ZeRO-DP to reduce the first three memory parts (parameters, gradients, and optimizer states)


As shown in the above figure, ZeRO has three stages $P_{os}$, $P_{os+g}$, and $P{os+g+p}$ that gradually reduce the memory consumed per GPU ($N_d$ is the degree of data parallelism).

ZeRO-DP $P_{os}$

For $P_{os}$, the idea is quite simple. In this case, only the optimizer states are partioned to different DP GPUs, but all the parameters are replicated in each GPU. During forward and backward passes, the each DP GPU run for its own minibatch and get the loss via forward pass and gradient via backward pass. Then the gradients are kind of processed with “reduce-scatter” to the optimizers in each GPU (first reduce the gradients to calculate the average, and scatter the gradients to different pieces and give each GPU a piece). After that, each GPU run optimizer.step() to update the corresponding parameters. Finally, the “all-gather” operation is used to gather different pieces of updated parameters as the new parameters on each GPU.

Communication overhead
Compared with the original way of DP, the “reduce-scatter” and “all-gather” operations cause the same communication overhead as the “all-reduce” operation in the original DP.

ZeRO-DP $P_{os+g}$

For gradients, the forward pass is the same as above, but for the backward pass, whenever the gradients of a certain part of the parameters are calculated, use “reduction” operation for the gradients on different GPUs to get the average and store the average on the associated GPU only. After backward, each GPU has its own gradients part for a certain par of parameters, means the GPU can directly apply optimizer.step() to update those parameters. After tha, “all-gather” is used to update all parameters on each GPU.

Communication overhead
Put all the “reduction” operations together gives the same amount of communication as the “reduce-scatter” operation based on all gradient in $P_{os}$, plus “all-gather”, it give the same communication as the original DP.

ZeRO-DP $P_{os+g+p}$

Each DP GPU only store a certain part of parameters further. When the parameters outside of its partition are required for forward and backward propagation, they are received from the appropriate data parallel process through broadcast. The rest is the same as $P_{os+g}$.

Coummnication overhead
As stated by the authors, these extra broadcast operations cuases $1.5\times$ overhead compared with the previous two cases.

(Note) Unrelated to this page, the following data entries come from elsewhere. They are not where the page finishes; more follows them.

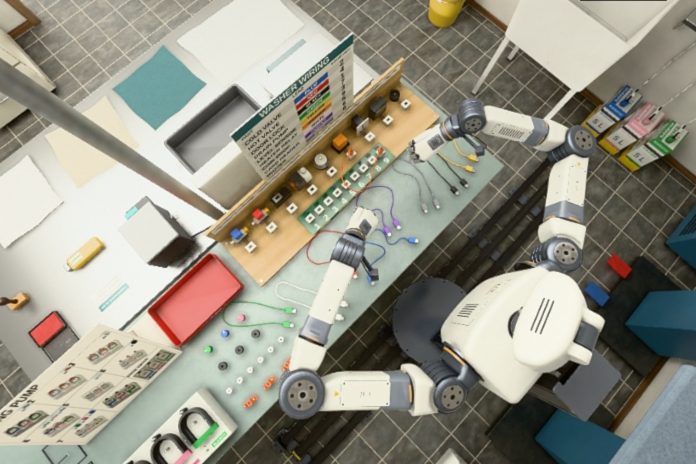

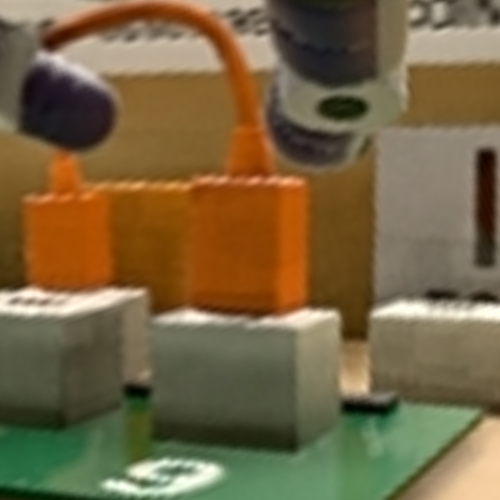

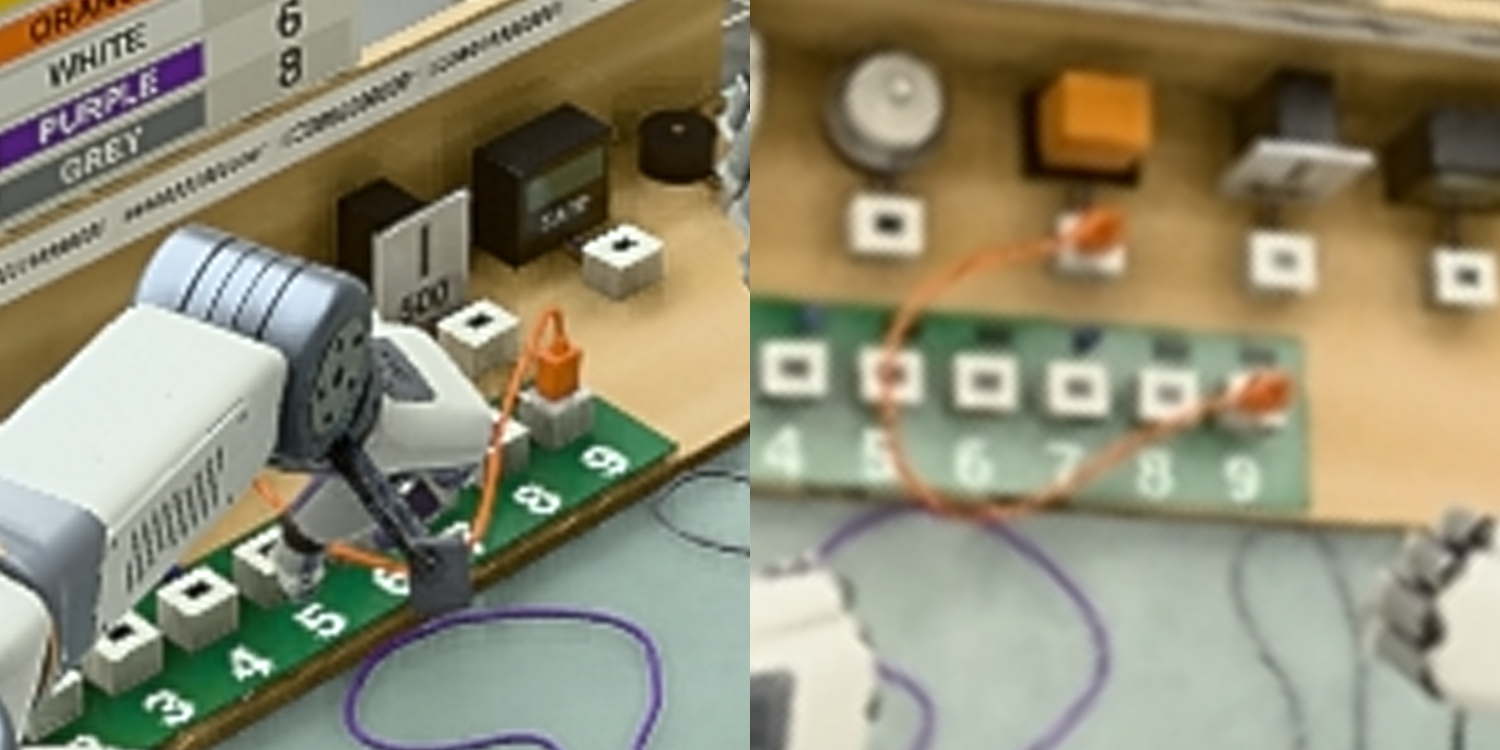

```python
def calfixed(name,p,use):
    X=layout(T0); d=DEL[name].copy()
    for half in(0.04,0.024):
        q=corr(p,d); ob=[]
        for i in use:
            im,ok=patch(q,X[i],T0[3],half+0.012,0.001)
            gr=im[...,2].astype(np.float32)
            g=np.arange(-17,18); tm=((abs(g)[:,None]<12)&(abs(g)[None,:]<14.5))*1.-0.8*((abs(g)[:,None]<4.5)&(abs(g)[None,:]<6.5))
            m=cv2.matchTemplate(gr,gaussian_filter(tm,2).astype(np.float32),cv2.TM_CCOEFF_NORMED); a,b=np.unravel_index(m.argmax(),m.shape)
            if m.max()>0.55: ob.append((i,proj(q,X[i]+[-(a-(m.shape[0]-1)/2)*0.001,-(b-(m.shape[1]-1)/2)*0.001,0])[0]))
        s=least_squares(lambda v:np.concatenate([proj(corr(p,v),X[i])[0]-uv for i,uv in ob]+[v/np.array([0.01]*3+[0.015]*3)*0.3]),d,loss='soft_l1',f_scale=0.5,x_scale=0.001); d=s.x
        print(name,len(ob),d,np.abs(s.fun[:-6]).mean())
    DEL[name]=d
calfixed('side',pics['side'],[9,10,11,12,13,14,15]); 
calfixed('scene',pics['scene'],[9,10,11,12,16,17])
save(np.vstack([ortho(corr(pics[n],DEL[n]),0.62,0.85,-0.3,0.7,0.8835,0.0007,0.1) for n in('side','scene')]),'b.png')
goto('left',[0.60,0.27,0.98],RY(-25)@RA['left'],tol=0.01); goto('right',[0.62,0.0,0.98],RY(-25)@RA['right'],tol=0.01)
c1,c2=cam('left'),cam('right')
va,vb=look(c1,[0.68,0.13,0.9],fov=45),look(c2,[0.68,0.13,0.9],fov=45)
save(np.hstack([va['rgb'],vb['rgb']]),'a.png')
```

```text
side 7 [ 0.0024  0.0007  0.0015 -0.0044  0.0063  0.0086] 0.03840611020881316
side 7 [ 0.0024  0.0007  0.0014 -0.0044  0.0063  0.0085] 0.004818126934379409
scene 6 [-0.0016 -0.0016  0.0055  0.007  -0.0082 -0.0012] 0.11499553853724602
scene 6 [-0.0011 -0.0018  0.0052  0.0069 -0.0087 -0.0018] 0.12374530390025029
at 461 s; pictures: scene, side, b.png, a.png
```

When $P_{os+g+p}$ is applied, the memory per GPU can be reduced by $N_d\times$, enabling very large models (1 trillion parameters) to fit in the GPU cluster with 1024 GPUs:


Here, with 1024 DP, each GPU only consumes 15.6 G memory for a 1 T model, which is lower than its limit (i.e., 32G for V100).

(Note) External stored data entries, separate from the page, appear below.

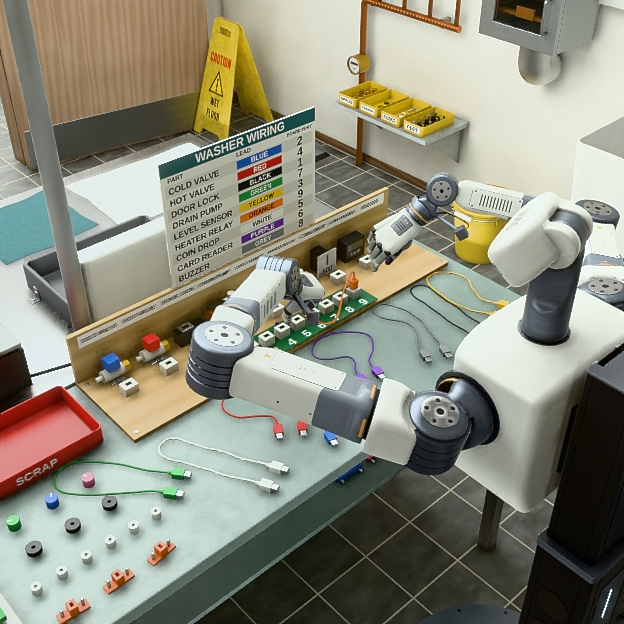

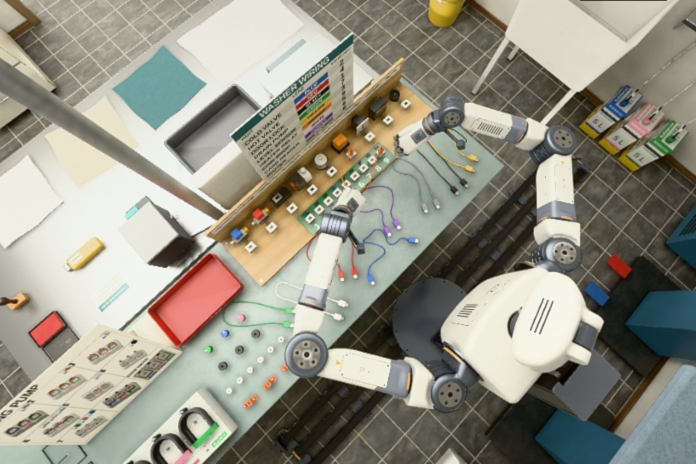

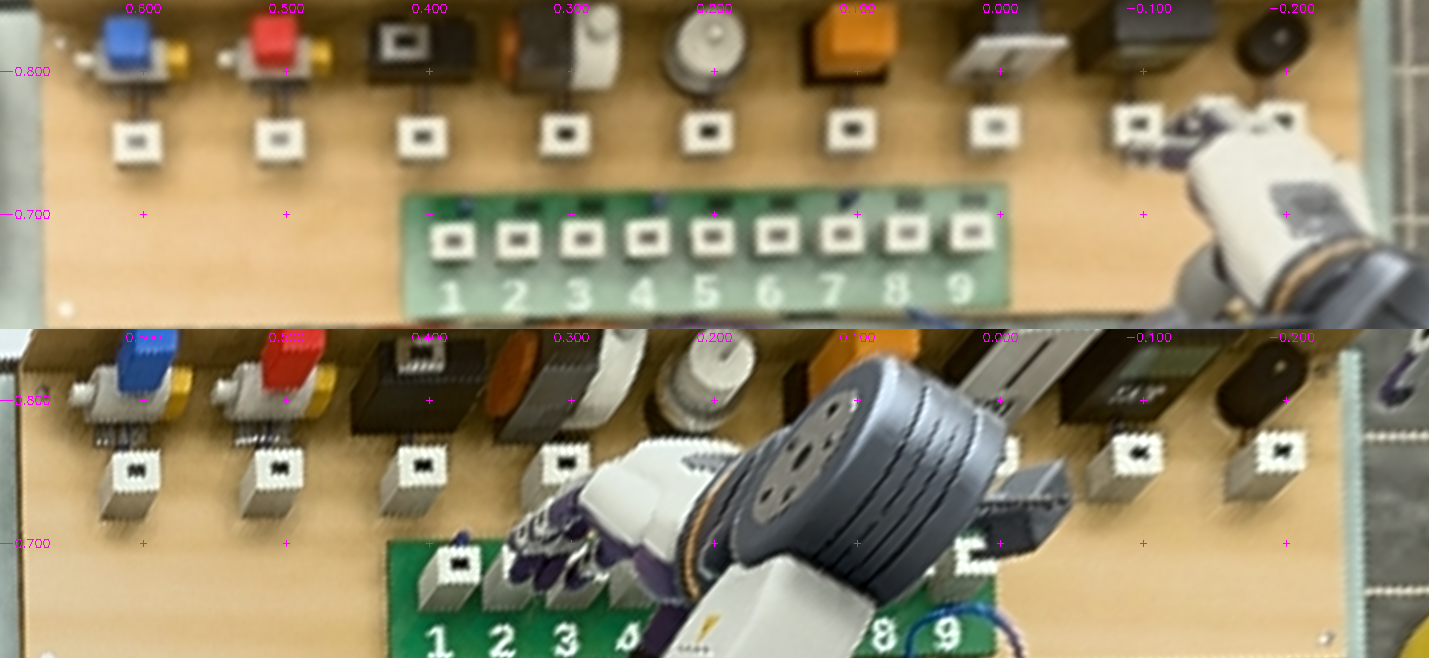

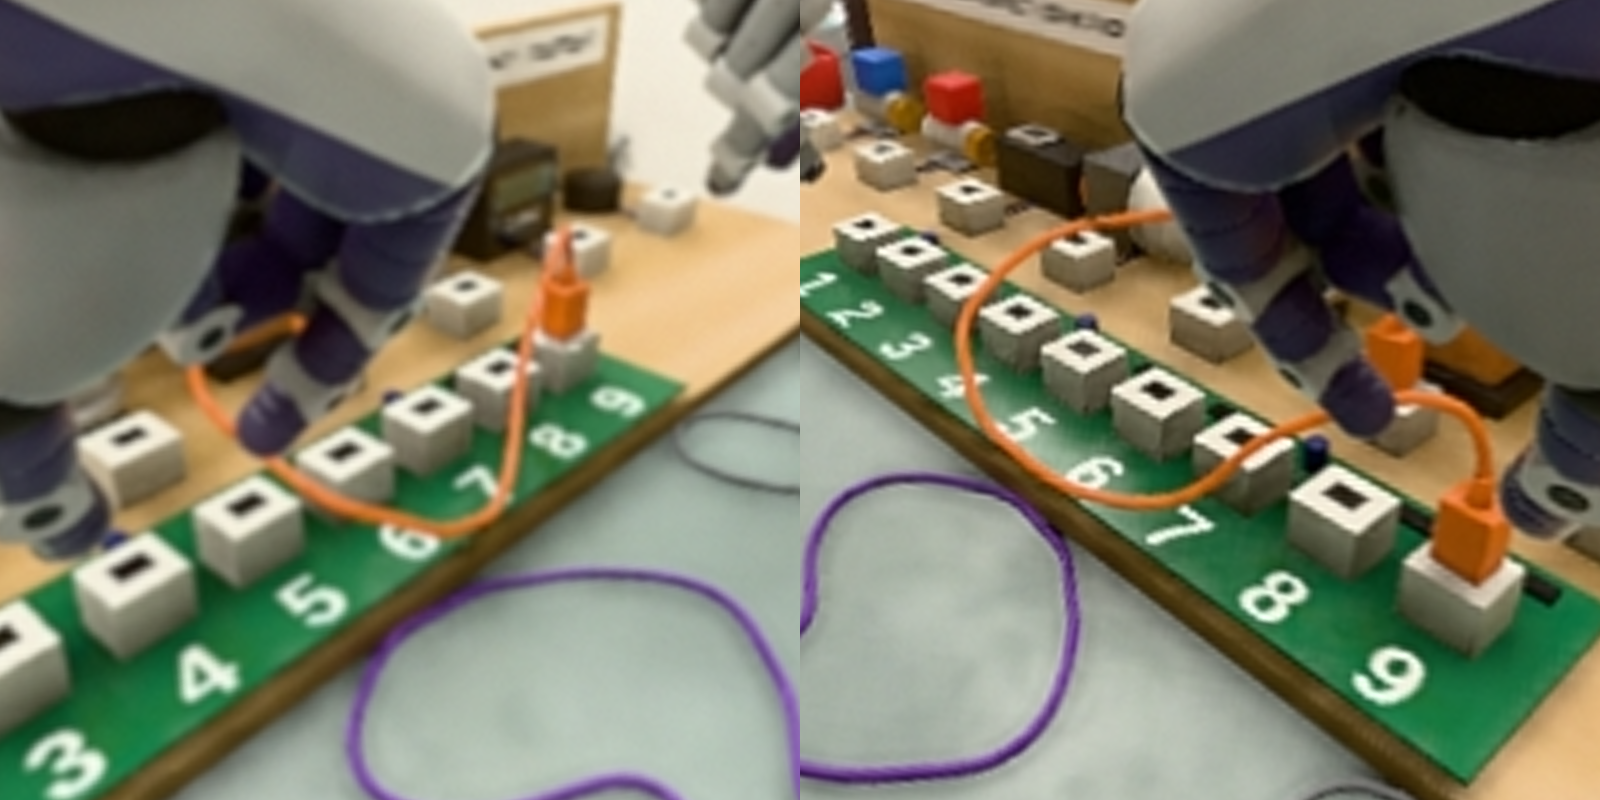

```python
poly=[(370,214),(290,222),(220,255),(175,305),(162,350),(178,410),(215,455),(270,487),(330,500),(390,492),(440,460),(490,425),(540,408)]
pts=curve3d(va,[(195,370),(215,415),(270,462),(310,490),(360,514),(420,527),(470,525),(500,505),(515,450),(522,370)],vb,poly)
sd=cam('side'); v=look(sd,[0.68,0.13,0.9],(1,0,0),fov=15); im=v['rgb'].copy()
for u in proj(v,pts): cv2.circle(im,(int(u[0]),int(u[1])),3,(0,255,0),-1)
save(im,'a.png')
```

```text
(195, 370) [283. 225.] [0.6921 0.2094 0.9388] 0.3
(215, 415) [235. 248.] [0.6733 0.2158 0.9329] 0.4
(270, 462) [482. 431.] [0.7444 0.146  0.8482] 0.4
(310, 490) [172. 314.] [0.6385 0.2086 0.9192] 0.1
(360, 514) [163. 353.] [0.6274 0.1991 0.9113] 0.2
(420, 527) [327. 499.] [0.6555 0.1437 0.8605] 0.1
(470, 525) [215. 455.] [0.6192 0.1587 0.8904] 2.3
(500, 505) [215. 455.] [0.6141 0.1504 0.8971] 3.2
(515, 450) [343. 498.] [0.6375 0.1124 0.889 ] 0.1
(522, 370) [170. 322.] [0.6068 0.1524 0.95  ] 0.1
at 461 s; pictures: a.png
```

ZeRO-R to reduce residual memry

ZeRO-R $P_a$ and $P_{a+cpu}$

In my opinion, $P_a$ would be similar to sequence parallelism in Megatron-LM, but ZeRO might partition the activations along different dimensions along MP. Then $P_{a+cpu}$ additionally store the activations in CPU to free GPU memory.

ZeRO-R $C_B$ and $M_D$

For $C_B$, they simply use a performance-efficient constant-size fused buffer when the model becomes too large. For $M_D$, ZeRO does memory defragmentation on-the-fly by pre-allocating contiguous memory chunks for activation checkpoints and gradients, and copying them over to the pre-allocated memory as they are produced. MD not only enables ZeRO to train larger models with larger batch sizes, but also improves efficiency when training with limited memory.

Conlusion

ZeRO goes with DP, so from the perspective of model parameters, it doesn’t refactor the archiecture like MP. It can be combined with MP like Megatron to further scale the training while outperforming combining DP and MP alone.